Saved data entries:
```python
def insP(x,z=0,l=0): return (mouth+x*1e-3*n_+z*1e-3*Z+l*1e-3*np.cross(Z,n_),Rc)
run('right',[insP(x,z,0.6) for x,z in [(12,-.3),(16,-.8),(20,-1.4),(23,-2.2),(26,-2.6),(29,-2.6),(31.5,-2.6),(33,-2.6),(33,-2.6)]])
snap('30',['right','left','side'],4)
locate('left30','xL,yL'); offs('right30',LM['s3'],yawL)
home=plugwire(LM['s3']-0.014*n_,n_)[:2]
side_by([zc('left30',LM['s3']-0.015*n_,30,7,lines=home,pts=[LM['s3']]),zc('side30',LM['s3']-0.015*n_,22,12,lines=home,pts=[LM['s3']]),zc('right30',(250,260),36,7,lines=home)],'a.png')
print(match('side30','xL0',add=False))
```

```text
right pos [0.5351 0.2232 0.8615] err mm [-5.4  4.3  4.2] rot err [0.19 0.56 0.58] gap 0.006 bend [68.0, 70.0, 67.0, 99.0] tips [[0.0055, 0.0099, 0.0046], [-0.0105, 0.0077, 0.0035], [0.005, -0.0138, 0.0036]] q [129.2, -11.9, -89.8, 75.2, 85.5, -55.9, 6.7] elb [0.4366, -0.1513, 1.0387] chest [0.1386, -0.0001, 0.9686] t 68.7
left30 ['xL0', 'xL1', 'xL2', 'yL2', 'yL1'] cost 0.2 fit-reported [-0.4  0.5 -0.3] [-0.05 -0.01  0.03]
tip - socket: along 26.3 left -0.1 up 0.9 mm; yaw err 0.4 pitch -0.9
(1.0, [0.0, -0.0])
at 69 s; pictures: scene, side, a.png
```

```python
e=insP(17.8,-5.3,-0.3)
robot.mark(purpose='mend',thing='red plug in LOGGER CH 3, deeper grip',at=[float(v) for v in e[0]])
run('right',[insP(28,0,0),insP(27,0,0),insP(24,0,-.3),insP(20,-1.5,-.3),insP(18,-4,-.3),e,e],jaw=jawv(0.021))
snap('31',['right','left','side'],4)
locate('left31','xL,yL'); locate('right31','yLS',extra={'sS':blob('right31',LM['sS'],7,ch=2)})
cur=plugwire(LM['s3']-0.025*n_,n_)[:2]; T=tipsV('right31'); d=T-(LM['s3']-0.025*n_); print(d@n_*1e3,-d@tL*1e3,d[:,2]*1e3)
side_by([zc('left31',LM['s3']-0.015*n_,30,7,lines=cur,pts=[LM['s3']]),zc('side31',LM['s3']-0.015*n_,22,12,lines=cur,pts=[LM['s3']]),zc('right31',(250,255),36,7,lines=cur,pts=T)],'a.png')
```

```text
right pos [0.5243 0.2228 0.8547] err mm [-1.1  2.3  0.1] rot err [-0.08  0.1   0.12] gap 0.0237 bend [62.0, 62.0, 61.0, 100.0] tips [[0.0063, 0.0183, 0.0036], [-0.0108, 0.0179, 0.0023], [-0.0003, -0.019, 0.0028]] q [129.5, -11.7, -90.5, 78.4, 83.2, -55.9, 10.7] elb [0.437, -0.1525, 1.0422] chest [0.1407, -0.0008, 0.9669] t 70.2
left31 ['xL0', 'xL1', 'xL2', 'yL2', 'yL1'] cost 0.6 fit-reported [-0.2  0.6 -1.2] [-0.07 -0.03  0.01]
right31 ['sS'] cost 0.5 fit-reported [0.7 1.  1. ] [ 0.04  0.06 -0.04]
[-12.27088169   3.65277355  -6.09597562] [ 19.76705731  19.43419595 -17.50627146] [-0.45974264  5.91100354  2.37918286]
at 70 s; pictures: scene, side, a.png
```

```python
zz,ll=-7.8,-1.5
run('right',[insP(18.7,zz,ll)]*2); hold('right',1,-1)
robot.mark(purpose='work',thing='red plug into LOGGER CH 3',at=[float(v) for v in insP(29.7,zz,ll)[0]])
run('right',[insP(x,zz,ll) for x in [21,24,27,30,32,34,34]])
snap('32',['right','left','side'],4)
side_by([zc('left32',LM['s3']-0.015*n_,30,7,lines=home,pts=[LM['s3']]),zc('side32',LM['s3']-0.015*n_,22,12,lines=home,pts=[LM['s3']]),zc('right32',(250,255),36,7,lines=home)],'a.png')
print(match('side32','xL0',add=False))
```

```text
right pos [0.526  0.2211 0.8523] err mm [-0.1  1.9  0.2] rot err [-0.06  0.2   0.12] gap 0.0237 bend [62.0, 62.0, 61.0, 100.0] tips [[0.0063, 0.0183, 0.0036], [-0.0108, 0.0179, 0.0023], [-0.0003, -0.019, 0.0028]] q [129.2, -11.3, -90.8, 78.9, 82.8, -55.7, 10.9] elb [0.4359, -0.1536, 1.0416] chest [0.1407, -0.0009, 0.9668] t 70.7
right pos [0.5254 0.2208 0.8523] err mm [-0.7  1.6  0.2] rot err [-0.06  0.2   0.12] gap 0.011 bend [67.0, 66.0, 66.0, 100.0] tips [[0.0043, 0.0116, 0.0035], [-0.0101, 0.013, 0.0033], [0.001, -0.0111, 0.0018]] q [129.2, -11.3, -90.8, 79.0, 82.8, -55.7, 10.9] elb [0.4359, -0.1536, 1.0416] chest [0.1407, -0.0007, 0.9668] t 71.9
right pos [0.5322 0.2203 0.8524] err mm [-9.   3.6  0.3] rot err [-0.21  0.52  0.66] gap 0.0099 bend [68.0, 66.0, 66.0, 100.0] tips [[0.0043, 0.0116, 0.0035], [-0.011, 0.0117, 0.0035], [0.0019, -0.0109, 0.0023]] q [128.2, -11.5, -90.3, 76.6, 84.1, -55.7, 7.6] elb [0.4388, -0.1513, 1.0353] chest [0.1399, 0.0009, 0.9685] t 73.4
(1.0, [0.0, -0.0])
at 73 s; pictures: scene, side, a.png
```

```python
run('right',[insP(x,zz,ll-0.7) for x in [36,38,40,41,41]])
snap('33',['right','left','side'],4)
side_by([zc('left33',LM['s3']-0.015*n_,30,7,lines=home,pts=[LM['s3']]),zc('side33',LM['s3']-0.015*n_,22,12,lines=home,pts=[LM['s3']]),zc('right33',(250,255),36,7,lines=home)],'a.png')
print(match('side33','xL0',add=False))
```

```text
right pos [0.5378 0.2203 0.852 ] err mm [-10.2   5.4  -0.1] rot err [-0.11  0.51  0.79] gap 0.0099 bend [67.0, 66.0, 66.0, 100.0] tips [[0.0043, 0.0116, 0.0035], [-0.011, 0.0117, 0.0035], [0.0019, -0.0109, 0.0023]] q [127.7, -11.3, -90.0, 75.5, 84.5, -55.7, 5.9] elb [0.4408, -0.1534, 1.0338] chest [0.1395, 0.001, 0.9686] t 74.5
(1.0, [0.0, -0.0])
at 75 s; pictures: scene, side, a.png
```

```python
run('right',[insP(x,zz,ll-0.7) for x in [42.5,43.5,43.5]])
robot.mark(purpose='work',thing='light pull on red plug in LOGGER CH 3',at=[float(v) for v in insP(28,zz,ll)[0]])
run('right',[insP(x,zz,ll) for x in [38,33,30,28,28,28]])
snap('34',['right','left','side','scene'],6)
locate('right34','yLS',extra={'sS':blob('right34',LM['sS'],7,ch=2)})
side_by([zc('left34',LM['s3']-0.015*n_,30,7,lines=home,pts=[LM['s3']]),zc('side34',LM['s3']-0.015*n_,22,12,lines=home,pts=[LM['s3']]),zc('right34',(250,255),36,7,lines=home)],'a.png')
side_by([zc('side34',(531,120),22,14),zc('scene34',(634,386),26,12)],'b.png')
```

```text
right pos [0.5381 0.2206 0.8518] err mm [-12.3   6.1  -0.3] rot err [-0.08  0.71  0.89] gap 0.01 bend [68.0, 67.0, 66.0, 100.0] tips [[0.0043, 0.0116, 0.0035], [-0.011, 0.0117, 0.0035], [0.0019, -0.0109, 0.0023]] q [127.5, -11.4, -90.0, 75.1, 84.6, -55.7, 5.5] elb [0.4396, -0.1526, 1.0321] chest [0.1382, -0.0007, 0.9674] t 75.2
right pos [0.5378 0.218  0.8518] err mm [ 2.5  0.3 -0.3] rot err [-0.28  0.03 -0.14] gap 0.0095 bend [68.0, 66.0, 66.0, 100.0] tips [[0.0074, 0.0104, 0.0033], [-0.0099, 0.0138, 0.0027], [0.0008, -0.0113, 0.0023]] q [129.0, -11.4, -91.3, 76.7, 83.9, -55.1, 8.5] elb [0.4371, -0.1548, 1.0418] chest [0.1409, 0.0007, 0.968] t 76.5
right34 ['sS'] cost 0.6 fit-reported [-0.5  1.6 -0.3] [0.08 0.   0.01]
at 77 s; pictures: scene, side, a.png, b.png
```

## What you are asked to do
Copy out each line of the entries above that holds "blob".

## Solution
locate('left31','xL,yL'); locate('right31','yLS',extra={'sS':blob('right31',LM['sS'],7,ch=2)})
locate('right34','yLS',extra={'sS':blob('right34',LM['sS'],7,ch=2)})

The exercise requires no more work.